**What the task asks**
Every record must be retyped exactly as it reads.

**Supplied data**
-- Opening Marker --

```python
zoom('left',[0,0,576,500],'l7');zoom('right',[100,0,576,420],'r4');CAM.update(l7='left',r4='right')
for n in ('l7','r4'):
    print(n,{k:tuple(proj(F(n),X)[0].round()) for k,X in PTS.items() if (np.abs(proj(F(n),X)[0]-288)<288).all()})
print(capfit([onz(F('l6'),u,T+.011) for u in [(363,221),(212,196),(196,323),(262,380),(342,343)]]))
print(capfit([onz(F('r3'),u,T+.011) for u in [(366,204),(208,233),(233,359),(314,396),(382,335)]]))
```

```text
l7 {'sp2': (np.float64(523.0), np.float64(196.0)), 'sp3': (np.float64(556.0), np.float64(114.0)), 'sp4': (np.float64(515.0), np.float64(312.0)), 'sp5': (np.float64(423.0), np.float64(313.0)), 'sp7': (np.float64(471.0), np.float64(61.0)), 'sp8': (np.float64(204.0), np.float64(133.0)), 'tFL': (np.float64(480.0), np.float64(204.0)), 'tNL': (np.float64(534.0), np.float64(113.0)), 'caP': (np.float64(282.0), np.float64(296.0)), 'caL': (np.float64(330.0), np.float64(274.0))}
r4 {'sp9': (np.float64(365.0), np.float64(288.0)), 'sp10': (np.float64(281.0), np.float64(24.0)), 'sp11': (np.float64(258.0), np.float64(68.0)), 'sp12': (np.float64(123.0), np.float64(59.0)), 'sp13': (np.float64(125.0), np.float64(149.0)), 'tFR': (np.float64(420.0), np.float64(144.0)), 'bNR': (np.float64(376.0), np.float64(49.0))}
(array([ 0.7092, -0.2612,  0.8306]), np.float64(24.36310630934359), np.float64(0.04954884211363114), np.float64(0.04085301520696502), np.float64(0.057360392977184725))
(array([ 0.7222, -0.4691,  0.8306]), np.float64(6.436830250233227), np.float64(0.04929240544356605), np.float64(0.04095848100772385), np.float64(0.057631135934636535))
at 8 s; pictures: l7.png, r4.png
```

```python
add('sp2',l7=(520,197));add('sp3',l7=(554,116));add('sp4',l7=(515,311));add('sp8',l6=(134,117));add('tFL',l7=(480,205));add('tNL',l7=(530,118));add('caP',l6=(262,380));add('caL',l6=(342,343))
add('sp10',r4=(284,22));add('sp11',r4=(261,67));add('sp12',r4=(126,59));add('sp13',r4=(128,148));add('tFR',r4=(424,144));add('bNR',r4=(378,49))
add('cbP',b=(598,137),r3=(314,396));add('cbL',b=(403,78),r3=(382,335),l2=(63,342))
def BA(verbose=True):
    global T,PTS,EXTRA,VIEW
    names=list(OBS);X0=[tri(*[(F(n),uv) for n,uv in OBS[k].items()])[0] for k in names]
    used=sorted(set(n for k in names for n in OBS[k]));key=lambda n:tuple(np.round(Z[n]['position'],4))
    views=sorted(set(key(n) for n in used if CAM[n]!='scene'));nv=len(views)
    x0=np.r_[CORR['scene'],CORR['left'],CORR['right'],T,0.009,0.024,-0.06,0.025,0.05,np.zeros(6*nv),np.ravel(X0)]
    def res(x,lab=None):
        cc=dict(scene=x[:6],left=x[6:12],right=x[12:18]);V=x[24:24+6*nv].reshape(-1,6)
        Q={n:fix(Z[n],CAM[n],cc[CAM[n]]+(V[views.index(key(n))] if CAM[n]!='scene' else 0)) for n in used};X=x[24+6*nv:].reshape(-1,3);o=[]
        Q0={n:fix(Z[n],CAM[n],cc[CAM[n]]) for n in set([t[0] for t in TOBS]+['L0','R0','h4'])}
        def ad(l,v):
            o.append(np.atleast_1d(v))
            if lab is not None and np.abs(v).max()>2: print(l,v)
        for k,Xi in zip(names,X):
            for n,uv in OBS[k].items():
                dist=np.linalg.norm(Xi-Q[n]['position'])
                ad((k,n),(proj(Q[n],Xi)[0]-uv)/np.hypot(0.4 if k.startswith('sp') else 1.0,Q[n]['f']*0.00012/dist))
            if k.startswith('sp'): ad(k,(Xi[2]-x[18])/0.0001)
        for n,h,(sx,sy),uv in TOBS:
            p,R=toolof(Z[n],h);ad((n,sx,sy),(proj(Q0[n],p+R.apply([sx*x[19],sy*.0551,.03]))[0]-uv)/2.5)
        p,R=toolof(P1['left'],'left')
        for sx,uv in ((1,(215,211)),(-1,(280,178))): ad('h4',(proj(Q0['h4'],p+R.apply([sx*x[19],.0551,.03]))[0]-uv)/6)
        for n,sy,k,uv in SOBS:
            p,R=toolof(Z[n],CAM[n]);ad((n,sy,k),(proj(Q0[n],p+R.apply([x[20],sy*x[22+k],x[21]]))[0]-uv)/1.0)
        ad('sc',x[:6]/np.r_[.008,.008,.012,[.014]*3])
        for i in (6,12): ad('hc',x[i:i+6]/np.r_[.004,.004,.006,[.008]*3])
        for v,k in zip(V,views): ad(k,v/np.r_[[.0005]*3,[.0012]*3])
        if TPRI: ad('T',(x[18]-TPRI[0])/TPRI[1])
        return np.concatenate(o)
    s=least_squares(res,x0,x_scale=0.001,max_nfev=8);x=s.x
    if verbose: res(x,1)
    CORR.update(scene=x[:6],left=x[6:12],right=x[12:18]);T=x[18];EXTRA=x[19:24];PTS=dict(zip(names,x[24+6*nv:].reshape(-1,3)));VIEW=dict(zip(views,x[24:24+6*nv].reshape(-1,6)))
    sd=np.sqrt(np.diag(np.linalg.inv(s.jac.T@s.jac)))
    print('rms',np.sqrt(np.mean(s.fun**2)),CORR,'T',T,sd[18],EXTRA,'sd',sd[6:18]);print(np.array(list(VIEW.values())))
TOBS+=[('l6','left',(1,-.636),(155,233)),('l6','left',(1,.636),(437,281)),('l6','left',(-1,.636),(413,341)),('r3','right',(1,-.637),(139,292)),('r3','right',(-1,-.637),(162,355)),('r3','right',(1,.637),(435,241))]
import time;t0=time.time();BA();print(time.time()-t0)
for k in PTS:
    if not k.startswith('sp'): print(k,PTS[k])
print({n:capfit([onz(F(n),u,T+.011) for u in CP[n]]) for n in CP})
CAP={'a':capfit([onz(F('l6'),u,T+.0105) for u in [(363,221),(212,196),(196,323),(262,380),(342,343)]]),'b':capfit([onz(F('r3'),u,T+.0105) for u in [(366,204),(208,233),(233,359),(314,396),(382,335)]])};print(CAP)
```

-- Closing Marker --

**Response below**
```python
zoom('left',[0,0,576,500],'l7');zoom('right',[100,0,576,420],'r4');CAM.update(l7='left',r4='right')
for n in ('l7','r4'):
    print(n,{k:tuple(proj(F(n),X)[0].round()) for k,X in PTS.items() if (np.abs(proj(F(n),X)[0]-288)<288).all()})
print(capfit([onz(F('l6'),u,T+.011) for u in [(363,221),(212,196),(196,323),(262,380),(342,343)]]))
print(capfit([onz(F('r3'),u,T+.011) for u in [(366,204),(208,233),(233,359),(314,396),(382,335)]]))
```

```text
l7 {'sp2': (np.float64(523.0), np.float64(196.0)), 'sp3': (np.float64(556.0), np.float64(114.0)), 'sp4': (np.float64(515.0), np.float64(312.0)), 'sp5': (np.float64(423.0), np.float64(313.0)), 'sp7': (np.float64(471.0), np.float64(61.0)), 'sp8': (np.float64(204.0), np.float64(133.0)), 'tFL': (np.float64(480.0), np.float64(204.0)), 'tNL': (np.float64(534.0), np.float64(113.0)), 'caP': (np.float64(282.0), np.float64(296.0)), 'caL': (np.float64(330.0), np.float64(274.0))}
r4 {'sp9': (np.float64(365.0), np.float64(288.0)), 'sp10': (np.float64(281.0), np.float64(24.0)), 'sp11': (np.float64(258.0), np.float64(68.0)), 'sp12': (np.float64(123.0), np.float64(59.0)), 'sp13': (np.float64(125.0), np.float64(149.0)), 'tFR': (np.float64(420.0), np.float64(144.0)), 'bNR': (np.float64(376.0), np.float64(49.0))}
(array([ 0.7092, -0.2612,  0.8306]), np.float64(24.36310630934359), np.float64(0.04954884211363114), np.float64(0.04085301520696502), np.float64(0.057360392977184725))
(array([ 0.7222, -0.4691,  0.8306]), np.float64(6.436830250233227), np.float64(0.04929240544356605), np.float64(0.04095848100772385), np.float64(0.057631135934636535))
at 8 s; pictures: l7.png, r4.png
```

```python
add('sp2',l7=(520,197));add('sp3',l7=(554,116));add('sp4',l7=(515,311));add('sp8',l6=(134,117));add('tFL',l7=(480,205));add('tNL',l7=(530,118));add('caP',l6=(262,380));add('caL',l6=(342,343))
add('sp10',r4=(284,22));add('sp11',r4=(261,67));add('sp12',r4=(126,59));add('sp13',r4=(128,148));add('tFR',r4=(424,144));add('bNR',r4=(378,49))
add('cbP',b=(598,137),r3=(314,396));add('cbL',b=(403,78),r3=(382,335),l2=(63,342))
def BA(verbose=True):
    global T,PTS,EXTRA,VIEW
    names=list(OBS);X0=[tri(*[(F(n),uv) for n,uv in OBS[k].items()])[0] for k in names]
    used=sorted(set(n for k in names for n in OBS[k]));key=lambda n:tuple(np.round(Z[n]['position'],4))
    views=sorted(set(key(n) for n in used if CAM[n]!='scene'));nv=len(views)
    x0=np.r_[CORR['scene'],CORR['left'],CORR['right'],T,0.009,0.024,-0.06,0.025,0.05,np.zeros(6*nv),np.ravel(X0)]
    def res(x,lab=None):
        cc=dict(scene=x[:6],left=x[6:12],right=x[12:18]);V=x[24:24+6*nv].reshape(-1,6)
        Q={n:fix(Z[n],CAM[n],cc[CAM[n]]+(V[views.index(key(n))] if CAM[n]!='scene' else 0)) for n in used};X=x[24+6*nv:].reshape(-1,3);o=[]
        Q0={n:fix(Z[n],CAM[n],cc[CAM[n]]) for n in set([t[0] for t in TOBS]+['L0','R0','h4'])}
        def ad(l,v):
            o.append(np.atleast_1d(v))
            if lab is not None and np.abs(v).max()>2: print(l,v)
        for k,Xi in zip(names,X):
            for n,uv in OBS[k].items():
                dist=np.linalg.norm(Xi-Q[n]['position'])
                ad((k,n),(proj(Q[n],Xi)[0]-uv)/np.hypot(0.4 if k.startswith('sp') else 1.0,Q[n]['f']*0.00012/dist))
            if k.startswith('sp'): ad(k,(Xi[2]-x[18])/0.0001)
        for n,h,(sx,sy),uv in TOBS:
            p,R=toolof(Z[n],h);ad((n,sx,sy),(proj(Q0[n],p+R.apply([sx*x[19],sy*.0551,.03]))[0]-uv)/2.5)
        p,R=toolof(P1['left'],'left')
        for sx,uv in ((1,(215,211)),(-1,(280,178))): ad('h4',(proj(Q0['h4'],p+R.apply([sx*x[19],.0551,.03]))[0]-uv)/6)
        for n,sy,k,uv in SOBS:
            p,R=toolof(Z[n],CAM[n]);ad((n,sy,k),(proj(Q0[n],p+R.apply([x[20],sy*x[22+k],x[21]]))[0]-uv)/1.0)
        ad('sc',x[:6]/np.r_[.008,.008,.012,[.014]*3])
        for i in (6,12): ad('hc',x[i:i+6]/np.r_[.004,.004,.006,[.008]*3])
        for v,k in zip(V,views): ad(k,v/np.r_[[.0005]*3,[.0012]*3])
        if TPRI: ad('T',(x[18]-TPRI[0])/TPRI[1])
        return np.concatenate(o)
    s=least_squares(res,x0,x_scale=0.001,max_nfev=8);x=s.x
    if verbose: res(x,1)
    CORR.update(scene=x[:6],left=x[6:12],right=x[12:18]);T=x[18];EXTRA=x[19:24];PTS=dict(zip(names,x[24+6*nv:].reshape(-1,3)));VIEW=dict(zip(views,x[24:24+6*nv].reshape(-1,6)))
    sd=np.sqrt(np.diag(np.linalg.inv(s.jac.T@s.jac)))
    print('rms',np.sqrt(np.mean(s.fun**2)),CORR,'T',T,sd[18],EXTRA,'sd',sd[6:18]);print(np.array(list(VIEW.values())))
TOBS+=[('l6','left',(1,-.636),(155,233)),('l6','left',(1,.636),(437,281)),('l6','left',(-1,.636),(413,341)),('r3','right',(1,-.637),(139,292)),('r3','right',(-1,-.637),(162,355)),('r3','right',(1,.637),(435,241))]
import time;t0=time.time();BA();print(time.time()-t0)
for k in PTS:
    if not k.startswith('sp'): print(k,PTS[k])
print({n:capfit([onz(F(n),u,T+.011) for u in CP[n]]) for n in CP})
CAP={'a':capfit([onz(F('l6'),u,T+.0105) for u in [(363,221),(212,196),(196,323),(262,380),(342,343)]]),'b':capfit([onz(F('r3'),u,T+.0105) for u in [(366,204),(208,233),(233,359),(314,396),(382,335)]])};print(CAP)
```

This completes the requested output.